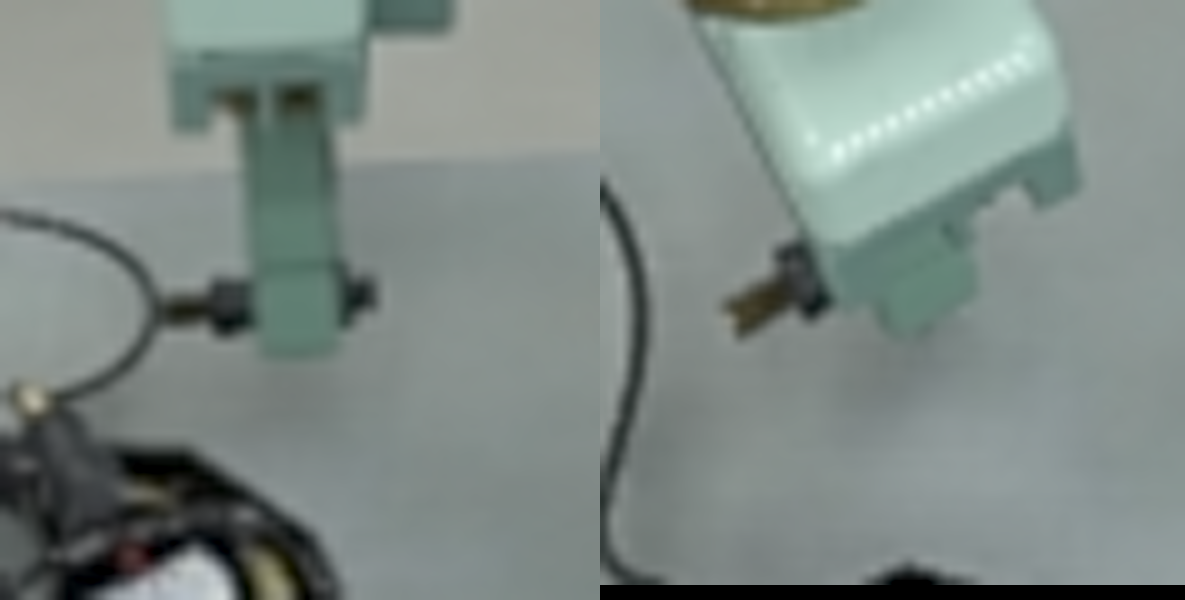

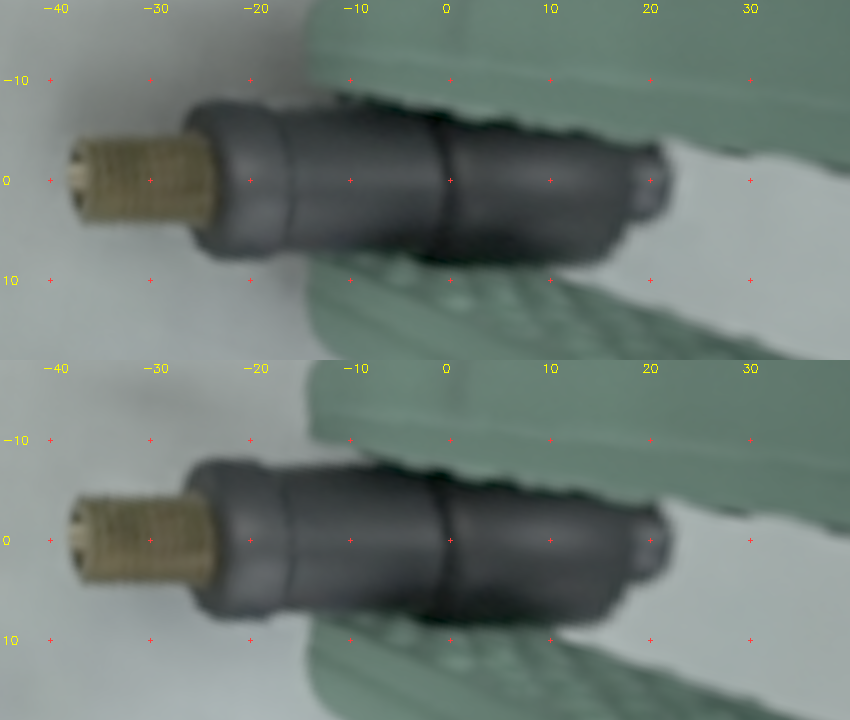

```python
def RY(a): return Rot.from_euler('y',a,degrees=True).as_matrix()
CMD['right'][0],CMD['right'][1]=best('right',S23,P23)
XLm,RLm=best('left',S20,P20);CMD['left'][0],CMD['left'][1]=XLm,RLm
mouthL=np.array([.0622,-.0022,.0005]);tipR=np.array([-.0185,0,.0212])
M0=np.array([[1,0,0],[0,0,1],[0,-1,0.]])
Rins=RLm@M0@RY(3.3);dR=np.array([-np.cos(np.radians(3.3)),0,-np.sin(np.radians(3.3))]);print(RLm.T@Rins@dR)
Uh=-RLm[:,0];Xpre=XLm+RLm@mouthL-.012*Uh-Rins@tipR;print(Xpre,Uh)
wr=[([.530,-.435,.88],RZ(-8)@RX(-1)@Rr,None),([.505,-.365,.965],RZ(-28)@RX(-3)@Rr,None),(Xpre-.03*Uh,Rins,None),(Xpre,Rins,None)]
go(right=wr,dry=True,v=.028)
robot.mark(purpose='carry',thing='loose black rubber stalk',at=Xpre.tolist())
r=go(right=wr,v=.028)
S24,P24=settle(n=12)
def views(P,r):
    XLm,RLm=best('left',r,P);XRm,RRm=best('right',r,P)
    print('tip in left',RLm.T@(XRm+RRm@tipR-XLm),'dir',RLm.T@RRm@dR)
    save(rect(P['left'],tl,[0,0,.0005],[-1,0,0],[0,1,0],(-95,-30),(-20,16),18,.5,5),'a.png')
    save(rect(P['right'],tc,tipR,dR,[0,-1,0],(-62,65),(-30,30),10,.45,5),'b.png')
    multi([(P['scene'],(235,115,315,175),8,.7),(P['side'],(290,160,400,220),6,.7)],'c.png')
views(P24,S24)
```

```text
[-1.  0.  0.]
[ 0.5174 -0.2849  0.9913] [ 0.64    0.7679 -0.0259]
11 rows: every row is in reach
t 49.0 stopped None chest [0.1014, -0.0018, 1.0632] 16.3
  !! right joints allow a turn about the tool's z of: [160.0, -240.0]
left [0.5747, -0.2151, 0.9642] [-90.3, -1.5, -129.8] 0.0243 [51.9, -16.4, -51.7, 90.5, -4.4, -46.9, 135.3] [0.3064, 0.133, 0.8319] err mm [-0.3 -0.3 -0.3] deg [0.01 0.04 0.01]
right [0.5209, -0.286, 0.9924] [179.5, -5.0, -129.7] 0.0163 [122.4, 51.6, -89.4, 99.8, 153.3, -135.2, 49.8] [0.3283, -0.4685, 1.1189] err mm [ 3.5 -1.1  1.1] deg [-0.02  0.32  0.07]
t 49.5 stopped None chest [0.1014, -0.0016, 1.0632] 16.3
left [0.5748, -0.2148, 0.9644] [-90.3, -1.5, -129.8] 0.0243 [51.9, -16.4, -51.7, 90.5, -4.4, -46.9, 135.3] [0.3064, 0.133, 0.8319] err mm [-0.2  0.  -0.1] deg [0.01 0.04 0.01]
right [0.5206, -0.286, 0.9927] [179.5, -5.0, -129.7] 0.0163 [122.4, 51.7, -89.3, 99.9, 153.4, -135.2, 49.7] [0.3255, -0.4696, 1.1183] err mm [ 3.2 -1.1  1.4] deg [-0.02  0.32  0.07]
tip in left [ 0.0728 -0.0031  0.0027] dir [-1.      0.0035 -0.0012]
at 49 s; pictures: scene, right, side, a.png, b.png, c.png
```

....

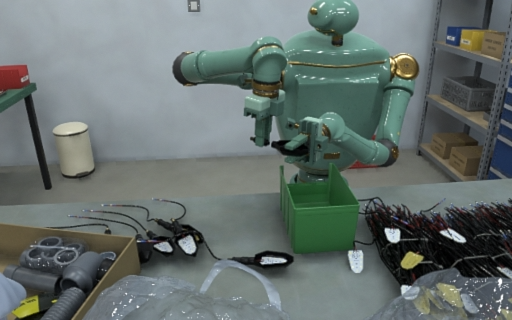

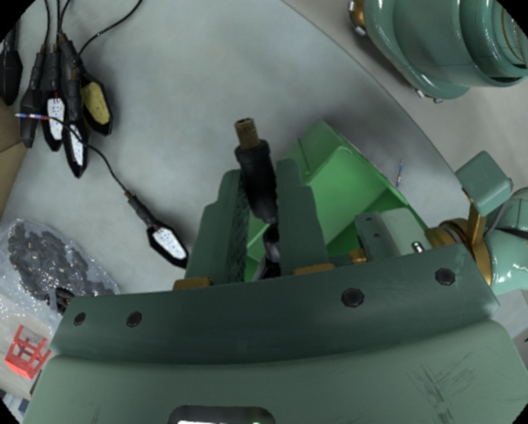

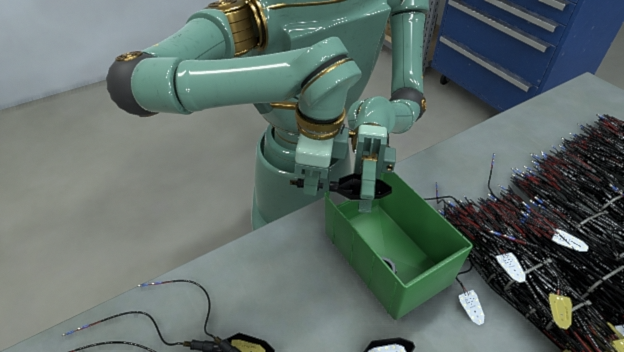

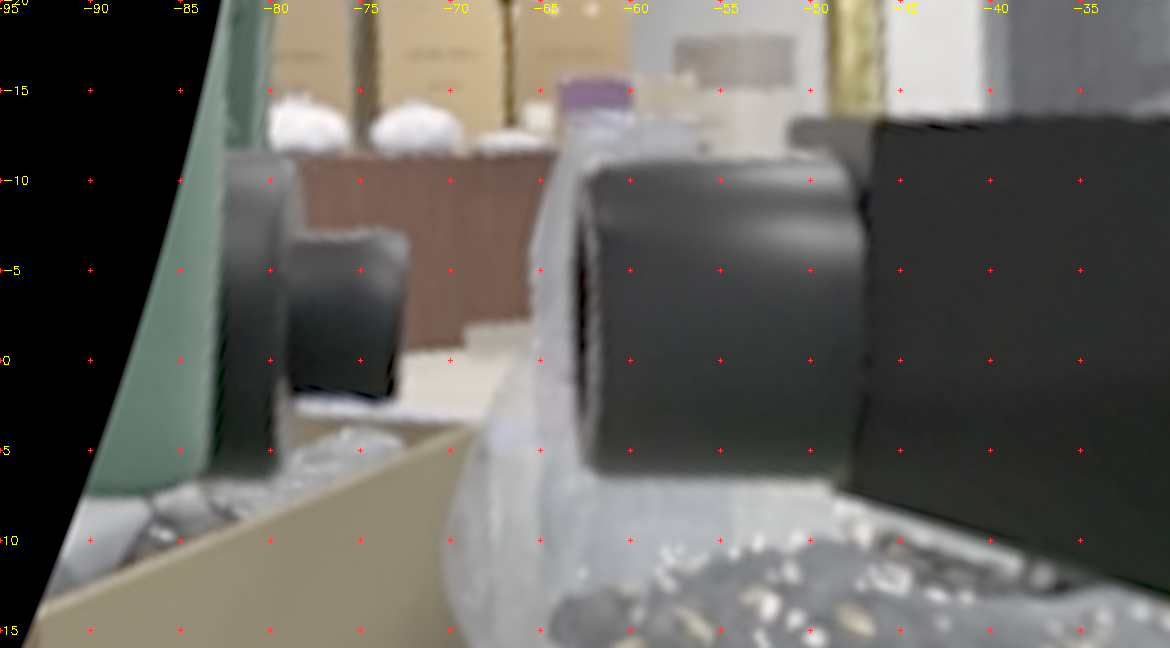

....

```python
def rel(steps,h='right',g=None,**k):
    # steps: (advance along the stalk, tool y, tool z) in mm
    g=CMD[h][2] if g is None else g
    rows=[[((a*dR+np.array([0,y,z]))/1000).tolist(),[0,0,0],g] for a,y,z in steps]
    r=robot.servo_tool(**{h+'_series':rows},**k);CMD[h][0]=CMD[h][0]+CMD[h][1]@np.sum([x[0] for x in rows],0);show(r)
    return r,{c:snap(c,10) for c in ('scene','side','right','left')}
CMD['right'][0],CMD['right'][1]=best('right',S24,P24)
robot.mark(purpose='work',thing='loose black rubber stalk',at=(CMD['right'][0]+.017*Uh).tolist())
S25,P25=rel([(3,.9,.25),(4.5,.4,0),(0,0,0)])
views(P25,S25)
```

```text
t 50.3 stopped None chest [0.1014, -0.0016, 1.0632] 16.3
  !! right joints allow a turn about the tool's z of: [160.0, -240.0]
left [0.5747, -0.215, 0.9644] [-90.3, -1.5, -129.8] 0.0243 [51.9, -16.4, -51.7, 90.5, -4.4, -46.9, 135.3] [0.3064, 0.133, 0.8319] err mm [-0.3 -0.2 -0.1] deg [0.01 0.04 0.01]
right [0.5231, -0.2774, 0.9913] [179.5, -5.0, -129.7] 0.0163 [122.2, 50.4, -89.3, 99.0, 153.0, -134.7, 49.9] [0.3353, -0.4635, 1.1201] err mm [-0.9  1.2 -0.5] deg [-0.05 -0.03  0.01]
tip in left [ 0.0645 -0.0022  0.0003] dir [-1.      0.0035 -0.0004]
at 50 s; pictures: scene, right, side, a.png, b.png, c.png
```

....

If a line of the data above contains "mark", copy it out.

robot.mark(purpose='carry',thing='loose black rubber stalk',at=Xpre.tolist())
robot.mark(purpose='work',thing='loose black rubber stalk',at=(CMD['right'][0]+.017*Uh).tolist())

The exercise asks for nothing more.